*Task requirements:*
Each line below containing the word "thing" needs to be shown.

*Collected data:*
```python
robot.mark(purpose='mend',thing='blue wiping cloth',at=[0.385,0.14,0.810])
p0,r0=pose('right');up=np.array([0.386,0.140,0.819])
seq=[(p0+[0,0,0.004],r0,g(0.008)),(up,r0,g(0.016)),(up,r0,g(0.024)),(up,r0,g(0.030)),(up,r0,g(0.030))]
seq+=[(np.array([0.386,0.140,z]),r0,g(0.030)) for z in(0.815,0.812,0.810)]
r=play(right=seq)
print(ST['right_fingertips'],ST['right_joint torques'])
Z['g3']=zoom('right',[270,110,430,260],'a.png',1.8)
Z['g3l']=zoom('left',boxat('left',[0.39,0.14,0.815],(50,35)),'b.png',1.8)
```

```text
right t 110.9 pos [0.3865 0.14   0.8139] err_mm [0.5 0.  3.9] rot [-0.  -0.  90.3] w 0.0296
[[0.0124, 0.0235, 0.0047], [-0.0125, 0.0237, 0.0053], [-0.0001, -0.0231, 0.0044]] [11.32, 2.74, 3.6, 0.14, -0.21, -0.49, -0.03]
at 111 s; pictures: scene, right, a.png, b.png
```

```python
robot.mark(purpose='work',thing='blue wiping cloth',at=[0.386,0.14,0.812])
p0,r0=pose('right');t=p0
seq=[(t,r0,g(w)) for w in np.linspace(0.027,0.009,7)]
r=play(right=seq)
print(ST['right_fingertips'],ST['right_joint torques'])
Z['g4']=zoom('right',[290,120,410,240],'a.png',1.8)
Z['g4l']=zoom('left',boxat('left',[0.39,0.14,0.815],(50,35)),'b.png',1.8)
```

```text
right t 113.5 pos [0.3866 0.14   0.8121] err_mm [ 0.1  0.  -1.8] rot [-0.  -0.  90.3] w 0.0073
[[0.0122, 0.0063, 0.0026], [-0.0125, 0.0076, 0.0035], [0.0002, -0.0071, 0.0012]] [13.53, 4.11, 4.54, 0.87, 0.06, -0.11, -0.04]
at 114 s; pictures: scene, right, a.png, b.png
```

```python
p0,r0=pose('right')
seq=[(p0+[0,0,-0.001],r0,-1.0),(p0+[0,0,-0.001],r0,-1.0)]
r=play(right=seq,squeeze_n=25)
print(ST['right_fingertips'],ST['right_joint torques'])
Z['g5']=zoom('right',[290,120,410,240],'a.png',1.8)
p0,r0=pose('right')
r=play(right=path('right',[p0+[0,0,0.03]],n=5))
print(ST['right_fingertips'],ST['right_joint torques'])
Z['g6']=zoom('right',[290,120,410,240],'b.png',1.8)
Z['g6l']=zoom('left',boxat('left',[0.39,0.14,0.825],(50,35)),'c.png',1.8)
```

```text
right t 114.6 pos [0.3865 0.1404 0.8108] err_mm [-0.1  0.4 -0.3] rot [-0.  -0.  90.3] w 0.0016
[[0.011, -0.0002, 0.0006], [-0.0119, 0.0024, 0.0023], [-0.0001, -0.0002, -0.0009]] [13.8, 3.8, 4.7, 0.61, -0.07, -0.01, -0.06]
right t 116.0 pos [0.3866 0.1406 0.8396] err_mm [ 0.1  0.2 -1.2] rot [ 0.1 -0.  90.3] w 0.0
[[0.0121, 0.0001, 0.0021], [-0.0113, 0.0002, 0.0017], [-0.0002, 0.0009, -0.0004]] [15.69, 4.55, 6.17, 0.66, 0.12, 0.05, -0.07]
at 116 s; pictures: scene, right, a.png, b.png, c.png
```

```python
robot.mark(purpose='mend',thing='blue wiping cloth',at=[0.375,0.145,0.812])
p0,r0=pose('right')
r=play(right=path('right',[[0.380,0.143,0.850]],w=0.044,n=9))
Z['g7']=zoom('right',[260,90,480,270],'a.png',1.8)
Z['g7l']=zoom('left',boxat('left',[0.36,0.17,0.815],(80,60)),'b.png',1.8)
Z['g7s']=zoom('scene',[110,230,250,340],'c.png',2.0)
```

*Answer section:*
robot.mark(purpose='mend',thing='blue wiping cloth',at=[0.385,0.14,0.810])
robot.mark(purpose='work',thing='blue wiping cloth',at=[0.386,0.14,0.812])
robot.mark(purpose='mend',thing='blue wiping cloth',at=[0.375,0.145,0.812])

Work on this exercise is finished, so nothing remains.